The US should learn from the Japanese example. Even 10 years after the value of the Japanese currency was raised dramatically against the US dollar, no remarkable decline in Tokyo's trade surplus with Washington was seen. Japan's trade surplus with the US has not changed; it has just been dwarfed by China's even larger trade surplus.
The root of the international economic imbalance is the dislocation of the US domestic macro-economic policy, the imbalance between spending and savings, overly loose monetary policy and rampant financial speculation without proper supervision.
The currency of a rising economy like China can be expected to rise. But when and how it should increase in value is the sovereign right of that country. The pressure on export competitiveness and severe domestic employment situation made China decide that the yuan would not follow the Japanese yen's example of dramatic revaluation. Hence, the gradualist approach it has followed since 2005, that is, a flexible and managed floating exchange rate regime, would be a proper policy option for China.
In the long run, China could adjust the yuan's peg to the US dollar. With diversification of international currencies, the yuan's peg to the US dollar could be replaced by pegging it to a basket of currencies. This way, the marketization and internationalization of the yuan will move forward progressively.

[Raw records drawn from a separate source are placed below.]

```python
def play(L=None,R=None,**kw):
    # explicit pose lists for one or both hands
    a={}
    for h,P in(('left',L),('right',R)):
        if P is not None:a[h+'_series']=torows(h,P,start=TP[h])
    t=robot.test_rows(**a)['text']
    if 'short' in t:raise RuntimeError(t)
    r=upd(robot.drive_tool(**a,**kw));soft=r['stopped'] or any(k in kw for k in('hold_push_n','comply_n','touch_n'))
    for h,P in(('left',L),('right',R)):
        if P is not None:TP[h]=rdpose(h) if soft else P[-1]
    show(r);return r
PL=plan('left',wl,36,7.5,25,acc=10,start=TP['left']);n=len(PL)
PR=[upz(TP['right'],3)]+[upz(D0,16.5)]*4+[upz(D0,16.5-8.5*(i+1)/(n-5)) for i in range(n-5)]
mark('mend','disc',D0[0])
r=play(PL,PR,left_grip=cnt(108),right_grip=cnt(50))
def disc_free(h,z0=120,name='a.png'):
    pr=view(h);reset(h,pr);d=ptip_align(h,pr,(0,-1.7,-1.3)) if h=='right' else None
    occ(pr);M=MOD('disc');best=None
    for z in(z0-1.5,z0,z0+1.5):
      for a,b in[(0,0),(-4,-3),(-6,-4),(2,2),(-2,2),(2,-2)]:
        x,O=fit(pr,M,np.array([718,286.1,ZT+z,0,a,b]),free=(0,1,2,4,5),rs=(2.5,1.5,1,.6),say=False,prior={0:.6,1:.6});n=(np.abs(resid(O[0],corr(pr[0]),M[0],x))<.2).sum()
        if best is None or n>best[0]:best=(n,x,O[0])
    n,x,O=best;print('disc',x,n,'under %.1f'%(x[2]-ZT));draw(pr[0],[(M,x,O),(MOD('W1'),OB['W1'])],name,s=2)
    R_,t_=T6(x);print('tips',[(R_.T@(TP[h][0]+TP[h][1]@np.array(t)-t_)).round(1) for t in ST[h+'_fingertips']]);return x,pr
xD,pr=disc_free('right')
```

The S&ED has a broad agenda, including economic issues and security matters, and it is unreasonable to force it to revolve around the revaluation of the yuan on the pretext that it would help reduce trade imbalance between the two countries. The Beijing meeting is of great importance to the two countries, because bilateral trade is expected to proceed with increasing interdependence, but it would be unrealistic for China to meet the needs of the US at its own great expense.
The S&ED should be a channel of communication and cooperation, seeking mutually beneficial results, rather than a forum to put pressure unilaterally. This is where the future of the dialogue lies, and the Chinese government and public will fully support such kind of dialogue.
Besides bilateral economic and trade cooperation, the dialogue will also cover issues such as global economic rebalancing, intellectual property protection, clean and new energy development, and security. Over-emphasis on the revaluation of the yuan will trivialize the agenda and, subsequently, thwart bilateral cooperation in other important issues.